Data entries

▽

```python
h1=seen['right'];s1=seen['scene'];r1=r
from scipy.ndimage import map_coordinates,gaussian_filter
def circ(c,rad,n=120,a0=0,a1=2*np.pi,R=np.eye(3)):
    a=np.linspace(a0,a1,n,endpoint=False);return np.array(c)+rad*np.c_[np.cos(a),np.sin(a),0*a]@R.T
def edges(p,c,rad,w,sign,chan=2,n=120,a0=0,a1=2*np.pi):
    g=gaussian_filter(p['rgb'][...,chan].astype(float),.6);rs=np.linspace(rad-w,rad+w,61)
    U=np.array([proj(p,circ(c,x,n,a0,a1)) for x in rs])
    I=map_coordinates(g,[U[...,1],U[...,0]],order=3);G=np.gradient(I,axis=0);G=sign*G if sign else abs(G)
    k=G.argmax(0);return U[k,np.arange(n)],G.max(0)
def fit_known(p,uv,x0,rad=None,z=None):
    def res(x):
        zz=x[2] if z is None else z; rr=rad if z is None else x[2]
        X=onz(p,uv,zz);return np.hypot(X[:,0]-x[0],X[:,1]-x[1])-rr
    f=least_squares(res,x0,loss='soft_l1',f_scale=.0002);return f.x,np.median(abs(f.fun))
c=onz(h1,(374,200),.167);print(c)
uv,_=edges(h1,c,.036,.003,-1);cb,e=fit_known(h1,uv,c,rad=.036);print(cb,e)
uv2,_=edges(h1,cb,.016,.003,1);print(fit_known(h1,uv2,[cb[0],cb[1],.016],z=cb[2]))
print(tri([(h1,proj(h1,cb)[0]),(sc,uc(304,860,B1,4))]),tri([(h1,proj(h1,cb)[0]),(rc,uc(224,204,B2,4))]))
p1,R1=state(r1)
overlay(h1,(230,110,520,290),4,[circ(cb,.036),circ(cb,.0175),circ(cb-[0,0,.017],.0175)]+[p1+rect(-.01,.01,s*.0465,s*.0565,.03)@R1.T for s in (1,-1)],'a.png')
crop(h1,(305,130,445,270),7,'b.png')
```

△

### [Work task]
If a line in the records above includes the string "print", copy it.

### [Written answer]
c=onz(h1,(374,200),.167);print(c)
uv,_=edges(h1,c,.036,.003,-1);cb,e=fit_known(h1,uv,c,rad=.036);print(cb,e)
uv2,_=edges(h1,cb,.016,.003,1);print(fit_known(h1,uv2,[cb[0],cb[1],.016],z=cb[2]))
print(tri([(h1,proj(h1,cb)[0]),(sc,uc(304,860,B1,4))]),tri([(h1,proj(h1,cb)[0]),(rc,uc(224,204,B2,4))]))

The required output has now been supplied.